Sekitar tiga bulan lalu, kebakaran juga sempat terjadi di PPP Tegalsari. Kebakaran itu menyebabkan satu kapal milik Riswanto hangus terbakar. ”Di Kota Tegal, kebakaran kapal perikanan itu sudah sering terjadi. Namun, seingat saya, yang terparah adalah kejadian hari ini (Rabu),” kata Riswanto.
Secara terpisah, Wali Kota Tegal Dedy Yon Supriyono meminta agar kebakaran Rabu pagi menjadi pembelajaran. Para pengelola industri galangan kapal, pengelola pelabuhan, serta para pemilik kapal diminta lebih menjamin sarana penunjang pemadam kebakaran seperti hidran dan alat pemadam api ringan (APAR).
”Mobil pemadam kebakaran sempat terkendala saat menuju lokasi kebakaran karena jalannya sempit. Semoga, ke depan, akses untuk mobil pemadam kebakaran bisa tersedia sehingga saat ada kejadian darurat seperti kebakaran bisa langsung diatasi,” kata Dedy di sela-sela kunjungannya ke lokasi kebakaran, Rabu petang.
Selain itu, Dedy juga meminta agar para pemilik kapal menempatkan minimal satu orang untuk menjaga setiap kapal selama 24 jam penuh. Keberadaan penjaga kapal dinilai Dedy sangat diperlukan untuk mengawasi kondisi kapal sehingga saat ada kejadian darurat bisa segera dilaporkan dan ditangani untuk meminimalkan dampaknya.
Proses pemadaman api yang melalap 15 kapal tersebut dimulai sejak pertama kali para pemadam kebakaran tiba di lokasi pada Rabu sekitar pukul 02.00. Kendati sudah mengerahkan hingga sepuluh mobil pemadam kebakaran dari Kota Tegal, Kabupaten Tegal, dan Kabupaten Brebes, api sulit dikendalikan karena angin di sekitar lokasi berembus kencang.
Setelah lebih kurang 12 jam para pemadam dan warga berjibaku, api akhirnya padam sekitar pukul 14.30. Sebagian petugas kembali ke markasnya masing-masing. Namun, masih ada sebagian petugas yang berjaga-jaga di sekitar lokasi.
”Sekitar pukul 18.00, api kembali menyala karena angin di sekitar lokasi masih kecang. Petugas yang masih berjaga langsung berupaya memadamkan api tersebut,” ujar Kepala Seksi Pencegahan dan Pemadam Kebakaran Satuan Polisi Pamong Praja Kota Tegal Teguh Supriyanto.

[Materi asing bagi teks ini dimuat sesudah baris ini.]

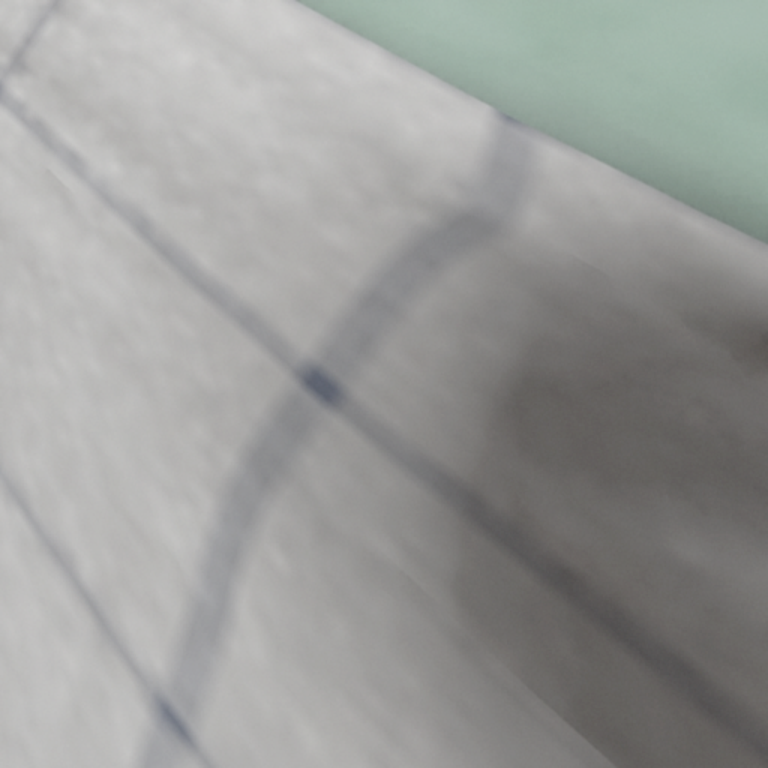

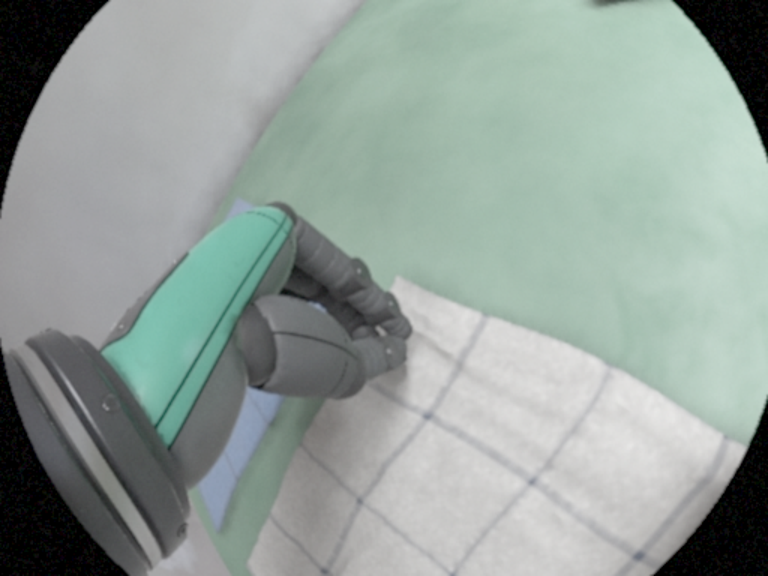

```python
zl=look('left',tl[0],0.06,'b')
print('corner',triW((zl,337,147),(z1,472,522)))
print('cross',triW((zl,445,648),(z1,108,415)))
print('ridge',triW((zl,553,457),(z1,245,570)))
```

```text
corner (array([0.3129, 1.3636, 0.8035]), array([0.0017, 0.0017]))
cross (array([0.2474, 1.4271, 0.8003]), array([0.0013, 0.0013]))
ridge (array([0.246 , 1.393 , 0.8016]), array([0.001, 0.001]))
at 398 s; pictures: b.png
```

Lihat Juga: Kebakaran Kapal Perikanan di Kota Tegal
Sementara itu, penyelidikan terkait penyebab kebakaran masih terus dilakukan oleh Kepolisian Resor Tegal Kota. Sebanyak empat saksi yang terdiri dari pekerja di galangan kapal dan pemilik kapal sudah diperiksa polisi.
”Menurut keterangan salah satu saksi, saat ia bekerja ada percikan api di salah satu kapal. Itu yang akan kami selidiki karena di sebagian kapal itu ada bahan bakar minyak dan freon untuk mesin pendingin ikan. Dua bahan itu mudah terbakar, ditambah lagi ada angin kencang. Selain itu, kami juga masih menyelidiki adanya kemungkinan standar operasional prosedur yang tidak dijalankan saat perbaikan kapal,” tutur Kepala Polres Tegal Kota Ajun Komisaris Besar Rahmad Hidayat.

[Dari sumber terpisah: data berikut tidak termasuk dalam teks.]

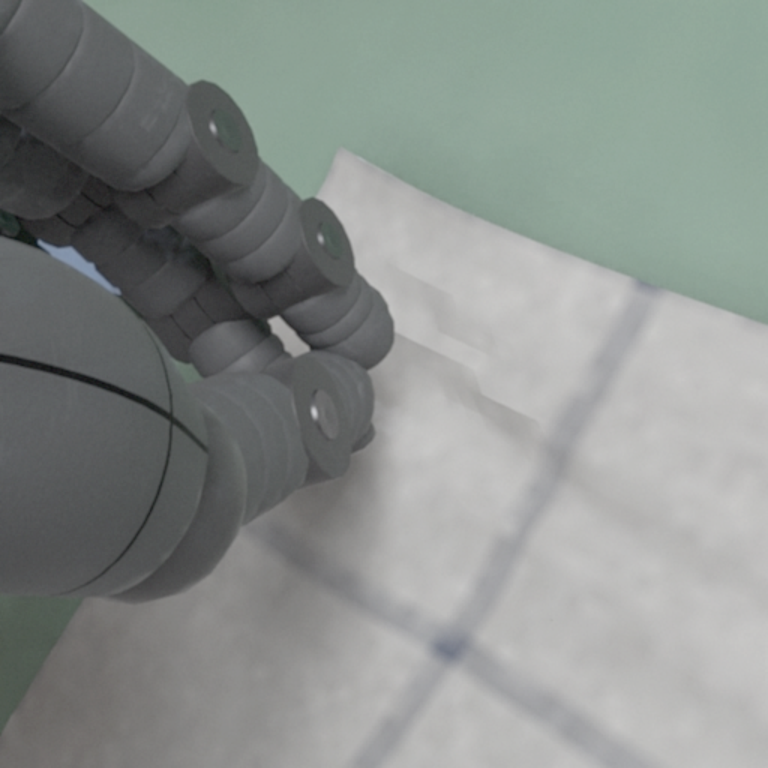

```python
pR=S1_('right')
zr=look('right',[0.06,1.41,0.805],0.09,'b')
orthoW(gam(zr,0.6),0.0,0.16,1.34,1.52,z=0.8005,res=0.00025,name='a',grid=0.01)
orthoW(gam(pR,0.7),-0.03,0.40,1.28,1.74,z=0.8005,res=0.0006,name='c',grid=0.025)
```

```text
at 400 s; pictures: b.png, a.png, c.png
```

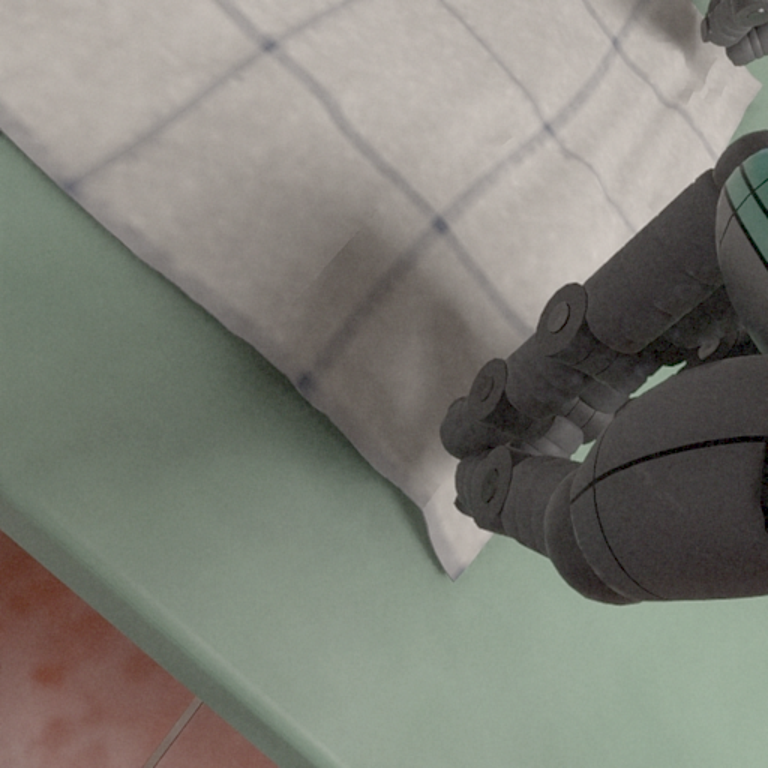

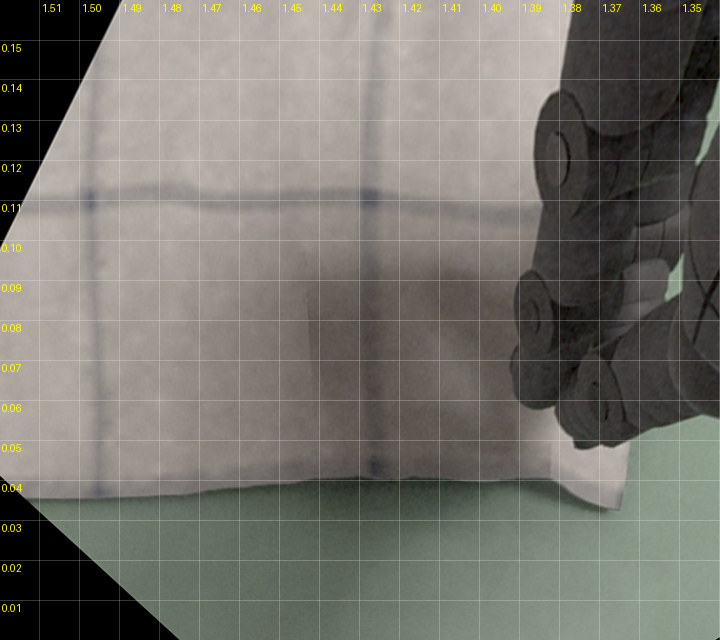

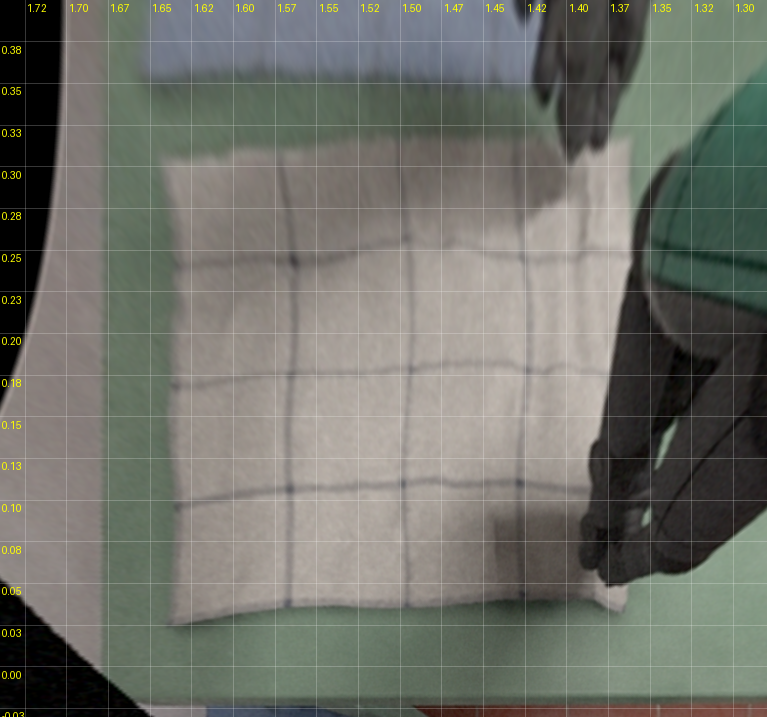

Pendataan Polres Tegal Kota, total kerugian yang diderita pemilik kapal tersebut sekitar Rp 30 miliar. Beruntung, dalam kejadian itu tidak ada korban jiwa maupun korban luka berat. Hanya ada satu saksi yang menderita luka lecet.
Semoga, musibah kebakaran yang menghanguskan belasan kapal itu bisa membawa hikmah bagi sejumlah pihak untuk melakukan evaluasi sehingga kejadian serupa tidak lagi terulang di masa depan.